Très vite, Roberto Martinez a confié d’importantes responsabilités à Cristiano Ronaldo. © IMAGO/Sports Press Photo

En fin politicien dans sa gestion de groupe, Martinez l’a rapidement compris, et met le papy-buteur au centre de son projet pour lui permettre de franchir la barre des 200 sélections sous le maillot portugais. Comme à son habitude, CR7 remercie avec des buts: dix, marqués en autant de rencontres disputées sous les ordres de Martinez et avec le brassard de capitaine au bras. Au Portugal, on raconte désormais que le vestiaire est lui aussi conquis.

Enfin conclure, le grand défi de Martinez

Les proches du sélectionneur le disent serein face à ce défi de l’Euro, lui qui peut désormais compter sur l’expérience de trois grands tournois internationaux dans le rétroviseur. Roberto Martinez se sait toutefois attendu, l’histoire ayant plus volontiers retenu ses éliminations en phase finale contre la France ou l’Italie que ses succès face au Brésil et au Portugal lors des duels précédents. Personne, dans sa nouvelle patrie d’adoption, ne doutait de l’efficacité du champion du monde des qualifications sur la route vers l’Allemagne, mais tous l’attendent au tournant dès les premiers mètres sur les pelouses allemandes pour se faire un avis définitif sur les bienfaits de son règne.

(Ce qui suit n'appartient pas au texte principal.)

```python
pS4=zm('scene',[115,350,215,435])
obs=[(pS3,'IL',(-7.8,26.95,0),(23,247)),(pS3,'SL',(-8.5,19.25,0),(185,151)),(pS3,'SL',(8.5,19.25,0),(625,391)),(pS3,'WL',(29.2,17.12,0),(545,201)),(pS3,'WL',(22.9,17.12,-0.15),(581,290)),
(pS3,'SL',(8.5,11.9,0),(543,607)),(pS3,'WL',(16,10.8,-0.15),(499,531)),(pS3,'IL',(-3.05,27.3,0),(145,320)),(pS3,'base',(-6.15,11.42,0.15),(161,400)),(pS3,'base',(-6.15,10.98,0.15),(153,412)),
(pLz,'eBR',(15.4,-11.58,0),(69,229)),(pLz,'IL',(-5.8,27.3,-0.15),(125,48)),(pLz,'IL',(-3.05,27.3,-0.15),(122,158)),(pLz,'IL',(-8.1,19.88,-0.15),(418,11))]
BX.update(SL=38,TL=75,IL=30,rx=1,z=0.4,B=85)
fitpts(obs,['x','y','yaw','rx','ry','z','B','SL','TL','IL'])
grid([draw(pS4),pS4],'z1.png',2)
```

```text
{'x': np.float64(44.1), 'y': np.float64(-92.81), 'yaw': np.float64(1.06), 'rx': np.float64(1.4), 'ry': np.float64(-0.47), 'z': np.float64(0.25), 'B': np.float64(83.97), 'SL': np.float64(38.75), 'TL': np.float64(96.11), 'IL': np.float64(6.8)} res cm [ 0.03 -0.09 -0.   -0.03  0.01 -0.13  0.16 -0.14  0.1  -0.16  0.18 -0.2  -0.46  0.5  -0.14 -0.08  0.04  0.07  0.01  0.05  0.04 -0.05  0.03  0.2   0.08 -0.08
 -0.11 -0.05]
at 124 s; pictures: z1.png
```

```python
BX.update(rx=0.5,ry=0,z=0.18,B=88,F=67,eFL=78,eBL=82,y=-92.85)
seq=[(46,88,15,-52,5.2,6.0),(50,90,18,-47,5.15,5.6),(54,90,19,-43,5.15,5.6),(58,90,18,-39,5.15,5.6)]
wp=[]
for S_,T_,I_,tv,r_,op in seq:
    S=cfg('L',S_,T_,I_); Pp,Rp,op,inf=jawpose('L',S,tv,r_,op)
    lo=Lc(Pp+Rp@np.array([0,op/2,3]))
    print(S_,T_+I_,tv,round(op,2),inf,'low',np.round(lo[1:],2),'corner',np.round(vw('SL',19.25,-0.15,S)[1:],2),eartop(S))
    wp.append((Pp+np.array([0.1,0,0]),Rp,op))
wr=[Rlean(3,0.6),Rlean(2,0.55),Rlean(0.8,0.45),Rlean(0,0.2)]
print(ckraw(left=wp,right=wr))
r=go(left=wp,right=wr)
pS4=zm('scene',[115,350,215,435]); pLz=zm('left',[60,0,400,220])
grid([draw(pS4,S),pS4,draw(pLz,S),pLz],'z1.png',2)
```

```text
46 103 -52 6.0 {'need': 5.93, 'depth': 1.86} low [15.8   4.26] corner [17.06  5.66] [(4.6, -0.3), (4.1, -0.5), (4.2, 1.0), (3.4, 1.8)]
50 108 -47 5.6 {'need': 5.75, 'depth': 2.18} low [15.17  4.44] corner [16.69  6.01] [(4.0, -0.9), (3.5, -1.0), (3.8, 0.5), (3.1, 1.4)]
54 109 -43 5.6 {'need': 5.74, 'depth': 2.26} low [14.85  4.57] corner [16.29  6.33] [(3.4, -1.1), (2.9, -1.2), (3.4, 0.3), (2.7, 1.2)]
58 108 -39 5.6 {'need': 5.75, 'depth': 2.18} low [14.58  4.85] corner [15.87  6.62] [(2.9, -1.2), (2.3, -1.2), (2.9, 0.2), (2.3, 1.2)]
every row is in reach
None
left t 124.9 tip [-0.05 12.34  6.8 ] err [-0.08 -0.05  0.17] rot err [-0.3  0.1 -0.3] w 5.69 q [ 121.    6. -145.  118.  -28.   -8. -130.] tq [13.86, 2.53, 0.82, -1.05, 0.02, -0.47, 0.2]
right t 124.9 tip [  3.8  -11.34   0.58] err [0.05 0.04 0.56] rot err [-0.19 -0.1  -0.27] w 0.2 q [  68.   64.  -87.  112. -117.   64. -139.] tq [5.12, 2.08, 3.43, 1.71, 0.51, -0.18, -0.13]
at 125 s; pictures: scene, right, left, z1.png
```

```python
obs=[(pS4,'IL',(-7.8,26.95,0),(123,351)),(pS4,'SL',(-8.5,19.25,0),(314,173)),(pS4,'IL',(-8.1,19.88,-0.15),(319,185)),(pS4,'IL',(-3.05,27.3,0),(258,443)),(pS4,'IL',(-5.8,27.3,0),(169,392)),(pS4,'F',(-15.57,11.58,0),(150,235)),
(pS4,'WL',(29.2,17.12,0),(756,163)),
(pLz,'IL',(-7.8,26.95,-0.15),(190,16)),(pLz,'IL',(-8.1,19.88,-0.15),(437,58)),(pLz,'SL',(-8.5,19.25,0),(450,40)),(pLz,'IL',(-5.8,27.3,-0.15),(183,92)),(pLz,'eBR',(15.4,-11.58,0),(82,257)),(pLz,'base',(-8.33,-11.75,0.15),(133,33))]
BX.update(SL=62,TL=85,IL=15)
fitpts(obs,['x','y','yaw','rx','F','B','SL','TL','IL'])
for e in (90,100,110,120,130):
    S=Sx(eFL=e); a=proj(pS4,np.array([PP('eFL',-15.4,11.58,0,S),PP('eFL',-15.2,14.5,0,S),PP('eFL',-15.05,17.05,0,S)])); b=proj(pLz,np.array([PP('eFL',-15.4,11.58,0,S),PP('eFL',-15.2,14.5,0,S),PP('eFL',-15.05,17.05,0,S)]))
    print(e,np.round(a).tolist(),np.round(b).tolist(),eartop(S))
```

Là encore, c’est le cas de Cristiano Ronaldo qui risque de servir de symbole. Buteur régulier face aux modestes adversaires de la campagne qualificative, l’attaquant d’Al-Nassr est fustigé au pays pour son incapacité à briller dans les grands rendez-vous qui se dressent sur la route du Portugal ces dernières années. Ses détracteurs aiment ainsi rappeler que son but en demi-finale de l’Euro 2016, quand il avait mis la Seleção sur orbite contre les Gallois de Gareth Bale, est le seul qu’il a inscrit dans un match à élimination directe lors d’un grand tournoi depuis douze ans. Roberto Martinez parviendra-t-il à mettre Ronaldo dans les conditions idéales pour que cette longue série prenne fin, lui qui est réputé pour mettre son buteur-clé dans les conditions les plus propices possibles grâce à son système de jeu? Ou pourra-t-il quitter son costume de politicien pour mettre son capitaine sur le banc dans les matches qui ne conviennent plus à ses qualités? S’il répond positivement à ces deux questions, tout le monde au Portugal aura sans doute complètement oublié que le sélectionneur est un espagnol.